Accepting the award for best supporting actor for his performance as a domineering jazz teacher in "Whiplash," Simmons thanked all 49 actors who appear in the film.
"All of us actors are supporting actors," said the veteran character actor. "Each of us is essential, completely crucial to the story because if there's one false moment, the train comes off the rails."
"Boyhood" star Patricia Arquette added the latest in a string of awards Sunday, taking the supporting actress honor for her performance, filmed over the course of 12 years.
"I can't tell you what this means to me," said Arquette. "I'm a fourth-generation actor. My family has been committed to acting for over a century, through feast or famine."
The intrigue of the ceremony Sunday night, broadcast live from the Shrine Auditorium in Los Angeles, was in the evening's top award: best ensemble in a film.
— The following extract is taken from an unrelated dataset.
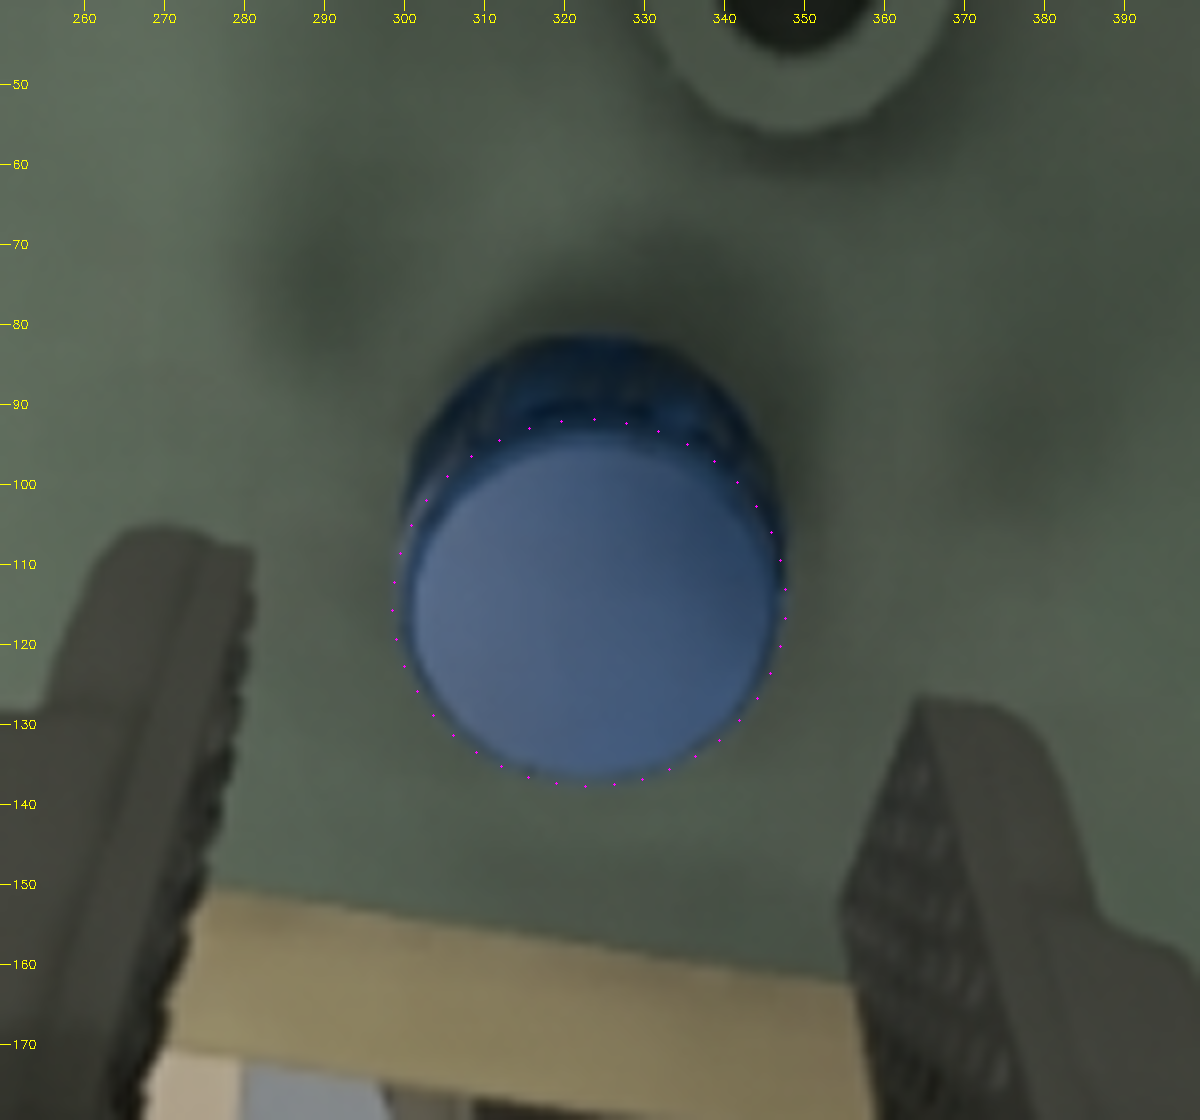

The nominees are: "Birdman," ''Boyhood," ''The Grand Budapest Hotel," ''The Imitation Game" and "The Theory of Everything."
On Saturday night, "Birdman" took the top award from the Producers Guild Awards, suggesting it may be formidable competition to the perceived front-runner, Richard Linklater's "Boyhood." The last seven PGA winners have also won best picture at the Academy Awards.
The SAG Awards kicked things off with a pair of wins for the Netflix prison series "Orange Is the New Black," honoring it as best ensemble in a comedy and naming Uza Abuda most outstanding actress in a comedy series. Abuda won over a number of veteran stars, including Julia Louis-Dreyfus ("Veep") and Edie Falco ("Nurse Jackie").
"The day I got this job was the day I had stopped acting," said an emotional Abuda.
Two actors who usually reside on the big screen won the SAG awards for performances in a miniseries or TV movie: Mark Ruffalo (for HBO's "A Normal Heart") and Frances McDormand (for HBO's "Olive Kitteredge").
William H. Macy also took best actor in a comedy for Showtime's "Shameless," a rare win for the widely admired character actor.
"I've written so many great acceptance speeches that I never got to give," said Macy. "But not tonight!"
Because actors make up the largest portion of the Academy of Motion Pictures Arts and Sciences, the SAG Awards are also considered one of the most telling Oscar previews. Individually acting winners usually mirror each other exactly, or very nearly. Last year, the top four winners — Matthew McConaughey, Cate Blanchett, Lupita Nyong'o, Jared Leto — all went on to win Academy Awards after first scooping up SAG awards.
The predictive powers of the SAGs have been more checkered in matching its top award with eventual best-picture Oscar winners. In the last six years, SAG best-ensemble and Academy Award best-picture winners have lined up three times ("Argo," ''The King's Speech" and "Slumdog Millionaire"), while diverging just as often. Last year, the actors chose "American Hustle" over eventual Oscar winner "12 Years a Slave"; in 2011, they picked "The Help" over "The Artist"; and in 2009, "Inglourious Basterds" defeated "The Hurt Locker."
This year's lifetime achievement award was to go to Debbie Reynolds, the 82-year-old veteran of stage and screen and, of course, "Singin' in the Rain."